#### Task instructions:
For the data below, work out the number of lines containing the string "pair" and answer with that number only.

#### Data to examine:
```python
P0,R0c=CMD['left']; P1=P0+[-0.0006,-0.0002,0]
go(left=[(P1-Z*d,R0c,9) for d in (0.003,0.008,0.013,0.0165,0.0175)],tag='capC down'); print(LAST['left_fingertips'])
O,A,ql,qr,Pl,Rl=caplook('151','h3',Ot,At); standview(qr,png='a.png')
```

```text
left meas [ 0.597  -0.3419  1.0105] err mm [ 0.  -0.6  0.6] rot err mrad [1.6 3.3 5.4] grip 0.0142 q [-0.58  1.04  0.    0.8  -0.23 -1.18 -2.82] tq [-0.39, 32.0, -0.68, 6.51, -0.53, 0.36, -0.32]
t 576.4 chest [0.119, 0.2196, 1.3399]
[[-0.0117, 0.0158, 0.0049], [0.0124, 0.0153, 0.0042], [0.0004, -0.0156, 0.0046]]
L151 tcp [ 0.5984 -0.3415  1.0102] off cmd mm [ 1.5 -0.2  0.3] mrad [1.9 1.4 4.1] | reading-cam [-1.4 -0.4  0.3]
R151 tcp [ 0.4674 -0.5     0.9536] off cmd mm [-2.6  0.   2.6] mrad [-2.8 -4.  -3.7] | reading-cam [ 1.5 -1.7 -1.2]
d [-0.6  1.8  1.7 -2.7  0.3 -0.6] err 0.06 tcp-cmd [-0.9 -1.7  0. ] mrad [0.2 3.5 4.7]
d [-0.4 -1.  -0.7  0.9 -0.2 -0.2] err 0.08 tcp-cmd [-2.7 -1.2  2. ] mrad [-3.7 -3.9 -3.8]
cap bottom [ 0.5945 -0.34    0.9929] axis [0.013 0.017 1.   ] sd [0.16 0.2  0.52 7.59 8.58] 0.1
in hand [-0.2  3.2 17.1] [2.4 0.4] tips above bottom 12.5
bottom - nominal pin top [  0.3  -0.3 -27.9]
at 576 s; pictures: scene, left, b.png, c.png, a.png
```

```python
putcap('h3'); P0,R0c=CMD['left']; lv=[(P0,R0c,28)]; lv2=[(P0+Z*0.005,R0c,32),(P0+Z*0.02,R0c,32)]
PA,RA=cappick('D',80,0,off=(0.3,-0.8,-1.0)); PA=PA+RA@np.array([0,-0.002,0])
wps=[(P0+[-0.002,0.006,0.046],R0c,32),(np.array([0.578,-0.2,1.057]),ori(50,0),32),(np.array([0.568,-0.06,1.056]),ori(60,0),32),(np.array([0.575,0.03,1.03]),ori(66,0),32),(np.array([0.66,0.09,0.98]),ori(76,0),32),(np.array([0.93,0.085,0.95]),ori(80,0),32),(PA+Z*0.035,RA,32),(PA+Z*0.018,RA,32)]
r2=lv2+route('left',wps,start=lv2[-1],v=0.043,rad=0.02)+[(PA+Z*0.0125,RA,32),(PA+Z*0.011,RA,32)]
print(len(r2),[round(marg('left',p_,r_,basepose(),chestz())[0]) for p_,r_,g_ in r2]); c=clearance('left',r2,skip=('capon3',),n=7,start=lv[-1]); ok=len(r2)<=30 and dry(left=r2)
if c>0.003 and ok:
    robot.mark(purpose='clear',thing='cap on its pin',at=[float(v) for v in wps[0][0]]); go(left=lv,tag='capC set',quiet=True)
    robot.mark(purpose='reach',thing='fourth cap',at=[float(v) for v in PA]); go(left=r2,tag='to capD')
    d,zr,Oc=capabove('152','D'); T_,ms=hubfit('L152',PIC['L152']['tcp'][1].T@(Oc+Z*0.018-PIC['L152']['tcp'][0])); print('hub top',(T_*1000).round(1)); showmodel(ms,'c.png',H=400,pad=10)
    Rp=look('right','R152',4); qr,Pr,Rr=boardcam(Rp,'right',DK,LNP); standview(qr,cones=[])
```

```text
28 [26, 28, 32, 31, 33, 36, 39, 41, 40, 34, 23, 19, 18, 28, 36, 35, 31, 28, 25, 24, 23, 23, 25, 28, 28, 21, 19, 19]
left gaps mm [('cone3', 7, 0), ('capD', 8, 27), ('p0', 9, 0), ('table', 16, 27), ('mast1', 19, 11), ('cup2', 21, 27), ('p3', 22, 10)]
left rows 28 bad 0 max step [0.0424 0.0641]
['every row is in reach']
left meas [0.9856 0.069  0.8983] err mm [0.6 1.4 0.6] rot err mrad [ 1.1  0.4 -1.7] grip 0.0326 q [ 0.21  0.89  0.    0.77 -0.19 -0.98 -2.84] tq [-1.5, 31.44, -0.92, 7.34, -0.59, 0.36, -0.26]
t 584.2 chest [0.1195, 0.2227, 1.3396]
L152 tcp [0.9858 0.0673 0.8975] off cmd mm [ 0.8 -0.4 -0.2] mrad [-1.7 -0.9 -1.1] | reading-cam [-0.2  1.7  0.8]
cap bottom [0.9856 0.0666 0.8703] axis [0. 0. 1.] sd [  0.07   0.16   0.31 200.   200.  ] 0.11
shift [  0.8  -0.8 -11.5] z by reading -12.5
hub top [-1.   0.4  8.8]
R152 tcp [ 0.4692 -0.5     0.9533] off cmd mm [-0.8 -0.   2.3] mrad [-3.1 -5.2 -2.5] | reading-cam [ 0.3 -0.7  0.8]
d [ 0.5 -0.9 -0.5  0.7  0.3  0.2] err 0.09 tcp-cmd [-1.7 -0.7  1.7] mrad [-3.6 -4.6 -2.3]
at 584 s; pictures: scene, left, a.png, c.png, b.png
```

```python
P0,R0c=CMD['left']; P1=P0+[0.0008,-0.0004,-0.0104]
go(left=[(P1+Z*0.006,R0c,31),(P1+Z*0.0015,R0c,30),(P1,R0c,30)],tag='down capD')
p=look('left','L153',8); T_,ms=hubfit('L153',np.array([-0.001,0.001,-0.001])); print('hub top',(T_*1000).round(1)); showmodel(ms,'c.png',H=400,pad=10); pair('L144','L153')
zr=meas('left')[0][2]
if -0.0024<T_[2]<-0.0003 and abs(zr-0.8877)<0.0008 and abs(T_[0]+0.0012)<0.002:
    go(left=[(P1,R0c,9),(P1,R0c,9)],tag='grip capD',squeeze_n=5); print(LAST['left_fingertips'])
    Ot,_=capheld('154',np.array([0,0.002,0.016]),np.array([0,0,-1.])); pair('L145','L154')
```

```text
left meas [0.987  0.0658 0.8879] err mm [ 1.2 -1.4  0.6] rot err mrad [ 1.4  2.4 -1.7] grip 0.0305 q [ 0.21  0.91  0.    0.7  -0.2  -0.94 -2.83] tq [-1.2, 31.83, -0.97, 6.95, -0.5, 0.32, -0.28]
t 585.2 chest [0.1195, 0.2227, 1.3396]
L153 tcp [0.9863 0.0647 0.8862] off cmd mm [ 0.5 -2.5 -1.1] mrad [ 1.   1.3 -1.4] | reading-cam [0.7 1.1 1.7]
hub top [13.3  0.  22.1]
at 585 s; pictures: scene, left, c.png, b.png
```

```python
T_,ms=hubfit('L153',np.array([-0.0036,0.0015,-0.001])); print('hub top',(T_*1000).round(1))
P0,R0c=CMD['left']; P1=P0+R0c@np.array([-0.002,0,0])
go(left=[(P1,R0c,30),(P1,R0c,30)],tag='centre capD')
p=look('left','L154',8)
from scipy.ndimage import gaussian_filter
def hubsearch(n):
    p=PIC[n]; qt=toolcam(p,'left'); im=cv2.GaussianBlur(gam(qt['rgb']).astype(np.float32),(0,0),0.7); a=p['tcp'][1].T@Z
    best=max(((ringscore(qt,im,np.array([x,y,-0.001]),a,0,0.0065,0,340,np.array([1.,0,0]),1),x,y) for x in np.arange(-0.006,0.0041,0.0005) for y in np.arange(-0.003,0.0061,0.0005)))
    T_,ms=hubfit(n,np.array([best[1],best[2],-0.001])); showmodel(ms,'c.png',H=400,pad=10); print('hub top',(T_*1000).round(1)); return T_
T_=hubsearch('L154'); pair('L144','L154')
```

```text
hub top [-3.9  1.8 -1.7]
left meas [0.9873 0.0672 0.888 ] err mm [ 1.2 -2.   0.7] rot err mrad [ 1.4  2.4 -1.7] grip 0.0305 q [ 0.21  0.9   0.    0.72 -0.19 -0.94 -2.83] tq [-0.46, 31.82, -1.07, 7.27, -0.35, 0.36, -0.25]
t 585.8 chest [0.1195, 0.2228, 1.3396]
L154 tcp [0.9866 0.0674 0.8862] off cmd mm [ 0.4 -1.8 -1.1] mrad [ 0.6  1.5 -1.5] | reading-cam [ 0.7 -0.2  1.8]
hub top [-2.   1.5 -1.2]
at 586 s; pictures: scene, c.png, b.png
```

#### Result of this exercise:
3